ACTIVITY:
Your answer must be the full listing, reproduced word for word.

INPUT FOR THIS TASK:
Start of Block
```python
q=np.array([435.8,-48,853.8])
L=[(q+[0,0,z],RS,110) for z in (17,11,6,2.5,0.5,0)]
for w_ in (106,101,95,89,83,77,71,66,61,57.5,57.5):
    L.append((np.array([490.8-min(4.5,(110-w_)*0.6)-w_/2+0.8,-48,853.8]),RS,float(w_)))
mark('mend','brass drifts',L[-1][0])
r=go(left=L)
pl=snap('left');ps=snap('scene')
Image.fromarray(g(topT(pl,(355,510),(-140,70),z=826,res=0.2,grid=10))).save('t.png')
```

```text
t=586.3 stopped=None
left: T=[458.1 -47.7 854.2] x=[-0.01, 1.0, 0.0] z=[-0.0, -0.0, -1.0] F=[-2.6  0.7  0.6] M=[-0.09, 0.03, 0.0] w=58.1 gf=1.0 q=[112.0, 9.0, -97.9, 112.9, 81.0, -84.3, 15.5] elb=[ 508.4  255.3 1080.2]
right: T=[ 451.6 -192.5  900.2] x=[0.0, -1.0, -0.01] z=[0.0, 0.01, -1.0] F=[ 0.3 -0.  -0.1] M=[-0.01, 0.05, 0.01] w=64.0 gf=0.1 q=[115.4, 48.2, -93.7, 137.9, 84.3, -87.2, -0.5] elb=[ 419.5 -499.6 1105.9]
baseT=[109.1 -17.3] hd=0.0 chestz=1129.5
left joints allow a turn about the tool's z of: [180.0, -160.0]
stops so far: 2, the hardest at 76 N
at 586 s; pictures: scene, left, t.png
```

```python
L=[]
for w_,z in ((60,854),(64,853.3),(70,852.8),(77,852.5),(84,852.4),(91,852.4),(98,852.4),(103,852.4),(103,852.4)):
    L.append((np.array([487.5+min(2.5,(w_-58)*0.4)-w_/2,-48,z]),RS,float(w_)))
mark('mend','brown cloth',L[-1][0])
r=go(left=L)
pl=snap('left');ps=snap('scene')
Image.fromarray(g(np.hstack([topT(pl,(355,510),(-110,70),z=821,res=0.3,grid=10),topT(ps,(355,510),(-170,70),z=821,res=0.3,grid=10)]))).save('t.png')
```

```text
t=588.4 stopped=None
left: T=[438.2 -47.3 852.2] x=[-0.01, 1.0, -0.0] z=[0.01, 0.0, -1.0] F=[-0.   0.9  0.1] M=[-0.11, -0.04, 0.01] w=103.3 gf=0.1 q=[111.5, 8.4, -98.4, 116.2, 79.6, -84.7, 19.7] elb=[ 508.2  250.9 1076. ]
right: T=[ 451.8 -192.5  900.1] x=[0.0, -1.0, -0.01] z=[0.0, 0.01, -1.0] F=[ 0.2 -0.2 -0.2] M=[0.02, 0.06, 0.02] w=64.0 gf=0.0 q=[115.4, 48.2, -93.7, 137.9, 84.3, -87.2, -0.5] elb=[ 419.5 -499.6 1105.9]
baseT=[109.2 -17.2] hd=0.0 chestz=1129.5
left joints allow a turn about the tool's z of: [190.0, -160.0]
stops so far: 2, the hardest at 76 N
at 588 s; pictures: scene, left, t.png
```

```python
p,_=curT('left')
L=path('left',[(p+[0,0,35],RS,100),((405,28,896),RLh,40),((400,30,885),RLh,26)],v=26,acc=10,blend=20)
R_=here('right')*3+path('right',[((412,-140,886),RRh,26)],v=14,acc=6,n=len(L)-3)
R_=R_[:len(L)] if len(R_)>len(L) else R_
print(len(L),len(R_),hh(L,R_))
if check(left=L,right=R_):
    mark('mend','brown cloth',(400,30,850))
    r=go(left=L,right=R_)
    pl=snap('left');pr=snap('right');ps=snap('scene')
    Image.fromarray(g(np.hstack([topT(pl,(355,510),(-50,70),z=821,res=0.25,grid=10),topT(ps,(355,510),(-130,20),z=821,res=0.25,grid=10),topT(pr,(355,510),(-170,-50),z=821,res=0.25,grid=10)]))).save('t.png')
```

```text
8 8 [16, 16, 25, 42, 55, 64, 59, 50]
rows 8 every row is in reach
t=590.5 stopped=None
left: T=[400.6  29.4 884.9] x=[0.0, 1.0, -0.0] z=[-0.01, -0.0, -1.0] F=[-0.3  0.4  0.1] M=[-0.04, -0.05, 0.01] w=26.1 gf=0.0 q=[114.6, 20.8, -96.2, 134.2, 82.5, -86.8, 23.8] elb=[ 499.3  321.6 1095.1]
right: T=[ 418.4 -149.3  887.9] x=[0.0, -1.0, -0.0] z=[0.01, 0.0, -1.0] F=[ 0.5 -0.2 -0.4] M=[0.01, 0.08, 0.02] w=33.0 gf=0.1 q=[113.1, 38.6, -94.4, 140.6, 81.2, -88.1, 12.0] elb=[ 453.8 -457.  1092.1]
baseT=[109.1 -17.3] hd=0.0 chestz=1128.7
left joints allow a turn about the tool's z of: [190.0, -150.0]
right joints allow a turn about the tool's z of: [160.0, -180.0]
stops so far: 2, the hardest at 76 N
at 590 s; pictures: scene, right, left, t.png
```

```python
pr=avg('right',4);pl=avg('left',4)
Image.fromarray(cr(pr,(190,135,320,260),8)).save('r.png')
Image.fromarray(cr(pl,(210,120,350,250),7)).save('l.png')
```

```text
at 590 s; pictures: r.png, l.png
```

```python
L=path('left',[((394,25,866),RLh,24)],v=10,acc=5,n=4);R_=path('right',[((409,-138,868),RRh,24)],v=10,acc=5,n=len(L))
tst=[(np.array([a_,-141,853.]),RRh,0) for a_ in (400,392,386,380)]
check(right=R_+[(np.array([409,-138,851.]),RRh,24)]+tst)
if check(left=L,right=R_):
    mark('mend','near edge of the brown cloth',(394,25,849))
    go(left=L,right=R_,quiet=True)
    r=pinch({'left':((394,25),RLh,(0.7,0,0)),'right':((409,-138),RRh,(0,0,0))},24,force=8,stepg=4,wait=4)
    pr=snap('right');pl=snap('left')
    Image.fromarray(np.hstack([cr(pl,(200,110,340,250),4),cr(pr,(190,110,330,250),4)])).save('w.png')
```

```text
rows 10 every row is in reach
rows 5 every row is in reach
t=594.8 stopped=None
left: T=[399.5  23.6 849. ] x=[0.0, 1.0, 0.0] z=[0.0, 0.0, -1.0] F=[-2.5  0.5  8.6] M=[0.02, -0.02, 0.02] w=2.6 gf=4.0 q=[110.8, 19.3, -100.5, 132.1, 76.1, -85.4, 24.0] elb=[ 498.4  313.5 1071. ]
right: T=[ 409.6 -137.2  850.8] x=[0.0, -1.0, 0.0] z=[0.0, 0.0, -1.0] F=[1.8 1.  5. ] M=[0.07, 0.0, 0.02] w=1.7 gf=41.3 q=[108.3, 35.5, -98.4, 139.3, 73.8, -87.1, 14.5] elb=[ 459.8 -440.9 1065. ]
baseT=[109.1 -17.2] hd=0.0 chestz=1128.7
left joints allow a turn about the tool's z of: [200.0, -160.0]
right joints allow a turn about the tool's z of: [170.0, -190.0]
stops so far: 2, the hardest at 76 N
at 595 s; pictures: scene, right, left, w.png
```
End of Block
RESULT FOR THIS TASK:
```python
q=np.array([435.8,-48,853.8])
L=[(q+[0,0,z],RS,110) for z in (17,11,6,2.5,0.5,0)]
for w_ in (106,101,95,89,83,77,71,66,61,57.5,57.5):
    L.append((np.array([490.8-min(4.5,(110-w_)*0.6)-w_/2+0.8,-48,853.8]),RS,float(w_)))
mark('mend','brass drifts',L[-1][0])
r=go(left=L)
pl=snap('left');ps=snap('scene')
Image.fromarray(g(topT(pl,(355,510),(-140,70),z=826,res=0.2,grid=10))).save('t.png')
```

```text
t=586.3 stopped=None
left: T=[458.1 -47.7 854.2] x=[-0.01, 1.0, 0.0] z=[-0.0, -0.0, -1.0] F=[-2.6  0.7  0.6] M=[-0.09, 0.03, 0.0] w=58.1 gf=1.0 q=[112.0, 9.0, -97.9, 112.9, 81.0, -84.3, 15.5] elb=[ 508.4  255.3 1080.2]
right: T=[ 451.6 -192.5  900.2] x=[0.0, -1.0, -0.01] z=[0.0, 0.01, -1.0] F=[ 0.3 -0.  -0.1] M=[-0.01, 0.05, 0.01] w=64.0 gf=0.1 q=[115.4, 48.2, -93.7, 137.9, 84.3, -87.2, -0.5] elb=[ 419.5 -499.6 1105.9]
baseT=[109.1 -17.3] hd=0.0 chestz=1129.5
left joints allow a turn about the tool's z of: [180.0, -160.0]
stops so far: 2, the hardest at 76 N
at 586 s; pictures: scene, left, t.png
```

```python
L=[]
for w_,z in ((60,854),(64,853.3),(70,852.8),(77,852.5),(84,852.4),(91,852.4),(98,852.4),(103,852.4),(103,852.4)):
    L.append((np.array([487.5+min(2.5,(w_-58)*0.4)-w_/2,-48,z]),RS,float(w_)))
mark('mend','brown cloth',L[-1][0])
r=go(left=L)
pl=snap('left');ps=snap('scene')
Image.fromarray(g(np.hstack([topT(pl,(355,510),(-110,70),z=821,res=0.3,grid=10),topT(ps,(355,510),(-170,70),z=821,res=0.3,grid=10)]))).save('t.png')
```

```text
t=588.4 stopped=None
left: T=[438.2 -47.3 852.2] x=[-0.01, 1.0, -0.0] z=[0.01, 0.0, -1.0] F=[-0.   0.9  0.1] M=[-0.11, -0.04, 0.01] w=103.3 gf=0.1 q=[111.5, 8.4, -98.4, 116.2, 79.6, -84.7, 19.7] elb=[ 508.2  250.9 1076. ]
right: T=[ 451.8 -192.5  900.1] x=[0.0, -1.0, -0.01] z=[0.0, 0.01, -1.0] F=[ 0.2 -0.2 -0.2] M=[0.02, 0.06, 0.02] w=64.0 gf=0.0 q=[115.4, 48.2, -93.7, 137.9, 84.3, -87.2, -0.5] elb=[ 419.5 -499.6 1105.9]
baseT=[109.2 -17.2] hd=0.0 chestz=1129.5
left joints allow a turn about the tool's z of: [190.0, -160.0]
stops so far: 2, the hardest at 76 N
at 588 s; pictures: scene, left, t.png
```

```python
p,_=curT('left')
L=path('left',[(p+[0,0,35],RS,100),((405,28,896),RLh,40),((400,30,885),RLh,26)],v=26,acc=10,blend=20)
R_=here('right')*3+path('right',[((412,-140,886),RRh,26)],v=14,acc=6,n=len(L)-3)
R_=R_[:len(L)] if len(R_)>len(L) else R_
print(len(L),len(R_),hh(L,R_))
if check(left=L,right=R_):
    mark('mend','brown cloth',(400,30,850))
    r=go(left=L,right=R_)
    pl=snap('left');pr=snap('right');ps=snap('scene')
    Image.fromarray(g(np.hstack([topT(pl,(355,510),(-50,70),z=821,res=0.25,grid=10),topT(ps,(355,510),(-130,20),z=821,res=0.25,grid=10),topT(pr,(355,510),(-170,-50),z=821,res=0.25,grid=10)]))).save('t.png')
```

```text
8 8 [16, 16, 25, 42, 55, 64, 59, 50]
rows 8 every row is in reach
t=590.5 stopped=None
left: T=[400.6  29.4 884.9] x=[0.0, 1.0, -0.0] z=[-0.01, -0.0, -1.0] F=[-0.3  0.4  0.1] M=[-0.04, -0.05, 0.01] w=26.1 gf=0.0 q=[114.6, 20.8, -96.2, 134.2, 82.5, -86.8, 23.8] elb=[ 499.3  321.6 1095.1]
right: T=[ 418.4 -149.3  887.9] x=[0.0, -1.0, -0.0] z=[0.01, 0.0, -1.0] F=[ 0.5 -0.2 -0.4] M=[0.01, 0.08, 0.02] w=33.0 gf=0.1 q=[113.1, 38.6, -94.4, 140.6, 81.2, -88.1, 12.0] elb=[ 453.8 -457.  1092.1]
baseT=[109.1 -17.3] hd=0.0 chestz=1128.7
left joints allow a turn about the tool's z of: [190.0, -150.0]
right joints allow a turn about the tool's z of: [160.0, -180.0]
stops so far: 2, the hardest at 76 N
at 590 s; pictures: scene, right, left, t.png
```

```python
pr=avg('right',4);pl=avg('left',4)
Image.fromarray(cr(pr,(190,135,320,260),8)).save('r.png')
Image.fromarray(cr(pl,(210,120,350,250),7)).save('l.png')
```

```text
at 590 s; pictures: r.png, l.png
```

```python
L=path('left',[((394,25,866),RLh,24)],v=10,acc=5,n=4);R_=path('right',[((409,-138,868),RRh,24)],v=10,acc=5,n=len(L))
tst=[(np.array([a_,-141,853.]),RRh,0) for a_ in (400,392,386,380)]
check(right=R_+[(np.array([409,-138,851.]),RRh,24)]+tst)
if check(left=L,right=R_):
    mark('mend','near edge of the brown cloth',(394,25,849))
    go(left=L,right=R_,quiet=True)
    r=pinch({'left':((394,25),RLh,(0.7,0,0)),'right':((409,-138),RRh,(0,0,0))},24,force=8,stepg=4,wait=4)
    pr=snap('right');pl=snap('left')
    Image.fromarray(np.hstack([cr(pl,(200,110,340,250),4),cr(pr,(190,110,330,250),4)])).save('w.png')
```

```text
rows 10 every row is in reach
rows 5 every row is in reach
t=594.8 stopped=None
left: T=[399.5  23.6 849. ] x=[0.0, 1.0, 0.0] z=[0.0, 0.0, -1.0] F=[-2.5  0.5  8.6] M=[0.02, -0.02, 0.02] w=2.6 gf=4.0 q=[110.8, 19.3, -100.5, 132.1, 76.1, -85.4, 24.0] elb=[ 498.4  313.5 1071. ]
right: T=[ 409.6 -137.2  850.8] x=[0.0, -1.0, 0.0] z=[0.0, 0.0, -1.0] F=[1.8 1.  5. ] M=[0.07, 0.0, 0.02] w=1.7 gf=41.3 q=[108.3, 35.5, -98.4, 139.3, 73.8, -87.1, 14.5] elb=[ 459.8 -440.9 1065. ]
baseT=[109.1 -17.2] hd=0.0 chestz=1128.7
left joints allow a turn about the tool's z of: [200.0, -160.0]
right joints allow a turn about the tool's z of: [170.0, -190.0]
stops so far: 2, the hardest at 76 N
at 595 s; pictures: scene, right, left, w.png
```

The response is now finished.